Prime Minister Theresa May will not be able to begin talks on a final Brexit deal until the U.K. has agreed how much money it will pay to leave the European Union and resolved border issues, Maltese Premier Joseph Muscat said.
The 27 remaining members of the EU are taking a three-tier approach to exit talks with Britain, Muscat said on Friday in a BBC Radio interview.
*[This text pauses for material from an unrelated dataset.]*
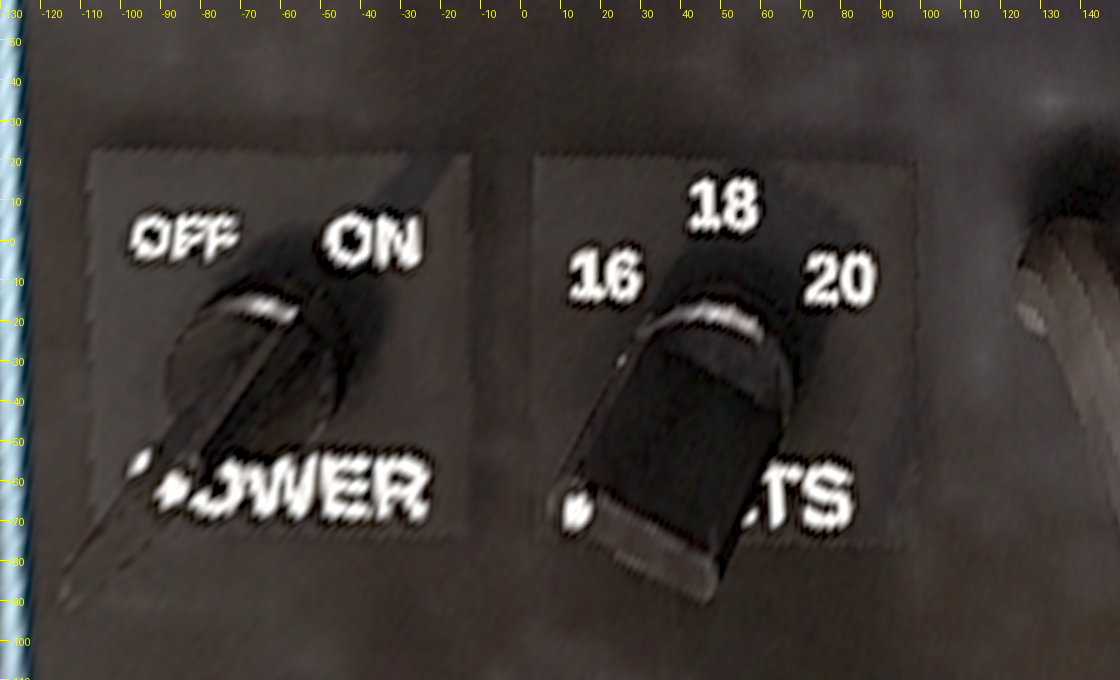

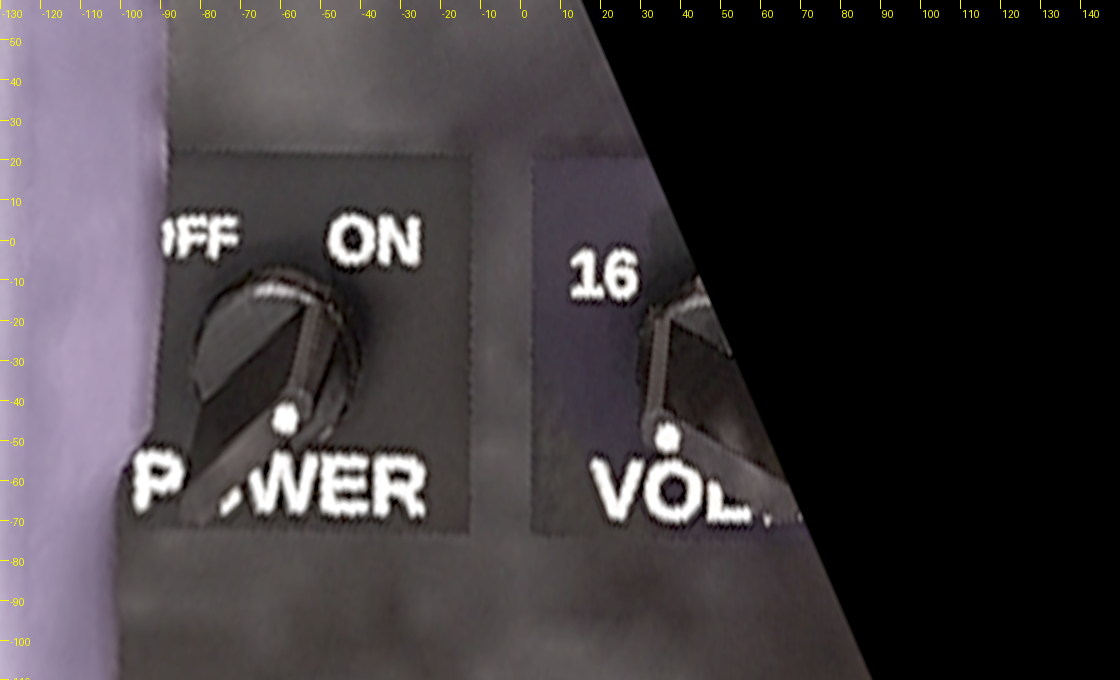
The U.K. will firstly have to agree to a departure payment to the bloc, before settling its EU border arrangements, especially those surrounding the boundary between the U.K. and the Republic of Ireland, he said.
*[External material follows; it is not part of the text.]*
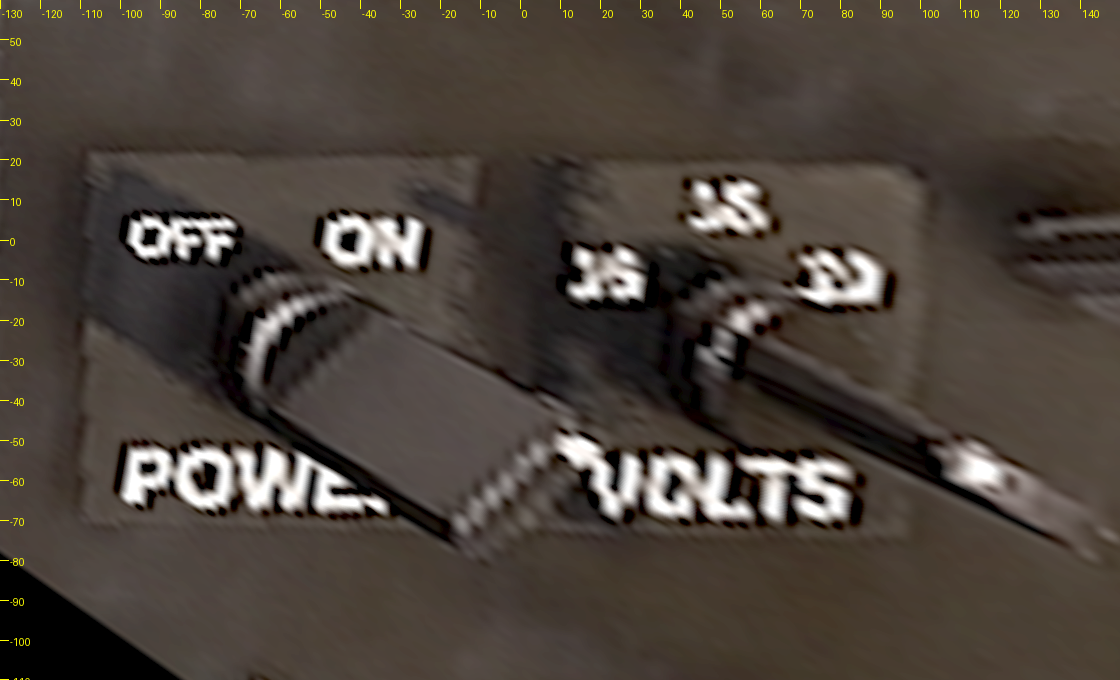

“Only after those two areas have been resolved, that third negotiation will start –which is what type of new relationship will there be between the U.K. and the European Union,” Muscat said. “There will not be a situation where the U.K. will have a better deal than it does now — it simply cannot be.”
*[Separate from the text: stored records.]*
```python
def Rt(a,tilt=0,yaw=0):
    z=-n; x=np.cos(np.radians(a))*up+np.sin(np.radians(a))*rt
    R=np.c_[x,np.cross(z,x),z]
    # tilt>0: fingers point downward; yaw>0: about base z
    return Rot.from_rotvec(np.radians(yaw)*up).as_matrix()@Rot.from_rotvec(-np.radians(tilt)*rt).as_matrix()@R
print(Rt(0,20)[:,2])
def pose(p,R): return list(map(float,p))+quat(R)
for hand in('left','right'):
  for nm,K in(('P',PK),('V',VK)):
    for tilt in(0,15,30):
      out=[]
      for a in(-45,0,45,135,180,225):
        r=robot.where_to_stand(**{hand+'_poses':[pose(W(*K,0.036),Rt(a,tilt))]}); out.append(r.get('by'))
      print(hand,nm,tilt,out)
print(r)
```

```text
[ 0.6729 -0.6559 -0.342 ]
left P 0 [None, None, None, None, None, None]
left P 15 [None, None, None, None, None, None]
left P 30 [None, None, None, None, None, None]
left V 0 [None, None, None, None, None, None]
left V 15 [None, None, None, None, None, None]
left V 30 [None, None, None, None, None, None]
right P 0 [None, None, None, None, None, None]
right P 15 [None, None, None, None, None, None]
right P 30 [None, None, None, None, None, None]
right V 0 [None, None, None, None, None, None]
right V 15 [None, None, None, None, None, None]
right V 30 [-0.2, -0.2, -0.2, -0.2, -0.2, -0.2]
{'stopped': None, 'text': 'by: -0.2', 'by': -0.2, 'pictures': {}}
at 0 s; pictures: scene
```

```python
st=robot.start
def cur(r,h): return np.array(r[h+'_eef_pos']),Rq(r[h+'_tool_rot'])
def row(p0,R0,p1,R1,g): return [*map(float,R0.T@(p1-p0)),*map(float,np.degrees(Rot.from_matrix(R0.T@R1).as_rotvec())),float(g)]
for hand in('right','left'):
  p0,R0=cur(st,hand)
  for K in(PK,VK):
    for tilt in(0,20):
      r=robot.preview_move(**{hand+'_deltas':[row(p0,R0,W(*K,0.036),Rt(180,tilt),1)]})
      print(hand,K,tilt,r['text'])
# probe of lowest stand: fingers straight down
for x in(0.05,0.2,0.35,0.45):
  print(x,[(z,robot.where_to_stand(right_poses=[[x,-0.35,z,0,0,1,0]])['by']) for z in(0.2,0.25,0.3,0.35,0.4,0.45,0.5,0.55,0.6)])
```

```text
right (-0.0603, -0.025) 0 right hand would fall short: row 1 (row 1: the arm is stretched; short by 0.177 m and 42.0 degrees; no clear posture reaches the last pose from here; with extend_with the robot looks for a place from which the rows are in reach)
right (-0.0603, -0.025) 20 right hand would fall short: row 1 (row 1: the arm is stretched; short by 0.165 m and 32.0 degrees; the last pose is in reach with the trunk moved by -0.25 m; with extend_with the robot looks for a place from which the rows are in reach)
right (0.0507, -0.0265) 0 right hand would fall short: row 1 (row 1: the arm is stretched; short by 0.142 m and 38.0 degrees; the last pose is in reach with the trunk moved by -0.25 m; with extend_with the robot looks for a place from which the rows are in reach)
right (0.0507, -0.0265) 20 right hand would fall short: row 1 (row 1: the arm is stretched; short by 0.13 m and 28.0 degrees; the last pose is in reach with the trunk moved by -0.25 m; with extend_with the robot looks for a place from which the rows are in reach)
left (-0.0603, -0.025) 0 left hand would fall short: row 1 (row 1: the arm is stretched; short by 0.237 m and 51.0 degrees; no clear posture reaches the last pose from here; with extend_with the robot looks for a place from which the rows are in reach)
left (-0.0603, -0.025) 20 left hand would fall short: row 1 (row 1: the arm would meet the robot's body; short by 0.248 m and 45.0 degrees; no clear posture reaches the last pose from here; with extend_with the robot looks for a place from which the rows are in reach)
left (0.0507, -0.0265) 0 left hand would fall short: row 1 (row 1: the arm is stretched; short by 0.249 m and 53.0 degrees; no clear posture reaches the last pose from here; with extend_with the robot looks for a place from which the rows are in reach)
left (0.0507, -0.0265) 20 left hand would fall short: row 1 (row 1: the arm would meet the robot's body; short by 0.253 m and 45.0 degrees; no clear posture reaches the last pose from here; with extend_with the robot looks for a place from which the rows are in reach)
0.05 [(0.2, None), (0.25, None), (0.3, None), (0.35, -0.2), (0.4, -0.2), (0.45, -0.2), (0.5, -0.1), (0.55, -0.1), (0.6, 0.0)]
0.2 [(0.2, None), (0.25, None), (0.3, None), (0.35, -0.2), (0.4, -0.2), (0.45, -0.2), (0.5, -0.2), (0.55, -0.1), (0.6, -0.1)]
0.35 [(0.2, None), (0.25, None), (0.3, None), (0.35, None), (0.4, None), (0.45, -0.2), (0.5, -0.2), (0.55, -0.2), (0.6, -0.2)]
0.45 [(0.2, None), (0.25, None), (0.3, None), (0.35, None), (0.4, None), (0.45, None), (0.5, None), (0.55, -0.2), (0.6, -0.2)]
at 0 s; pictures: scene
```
Malta will assume the rotating presidency of the Council of the EU in 2017, when Brexit talks are due to begin. Muscat’s comments shed new light on the hard-line approach being taken in European capitals ahead of formal Brexit talks, which May says she wants to begin by the end of March.
They echo a report from Sky News on Friday that Michel Barnier, the EU’s chief Brexit negotiator, will not begin talks on the final trade deal between Britain and Brussels until “pending issues” relating to borders and budget payments are settled, and a transitional plan has been signed.
The stance is likely to disappoint British ministers who want to hold talks on the future trade deal with the EU at the same time as negotiating the fine details of exit from the bloc. Some business leaders are likely to welcome the suggestion that the EU wants a transitional deal, in order to avoid what has been described as a “cliff-edge” Brexit where the U.K. leaves the bloc with no new trading arrangements in place.
Delays Possible
Muscat dismissed claims by U.K. Foreign Secretary Boris Johnson that Britain could keep full access to the single market while ending free movement of people from the EU into Britain.
“I could in theory win the 100-meter Olympic race,” Muscat told the BBC. “It’s just not happening. There is absolutely no bluffing from the European side.”
The Maltese premier also warned that May’s proposed timetable for Brexit, with two years of talks starting in March, could be thrown off course. The European Parliament could block any Brexit deal in a show of strength because the timing of an agreement would be so close to the European Parliament elections in 2019, he said.
“There is a clear and present danger of anything that we would have done, to be scuttled at the very end of the process: for Parliament to veto it,” he said.
Reversible Brexit
Muscat’s warnings came after two former U.K. prime ministers suggested the Brexit vote could be reversed.
“It can be stopped if the British people decide that, having seen what it means, the pain-gain, cost-benefit analysis doesn’t stack up,” Tony Blair told the New Statesman magazine.
John Major, the Conservative premier who preceded Blair, said the country’s fate must not be dictated by the “tyranny of the majority”, The Times said on Friday.
The former prime minister told guests at a private dinner in Westminster that there was a “perfectly credible case” for a second referendum, according to the paper.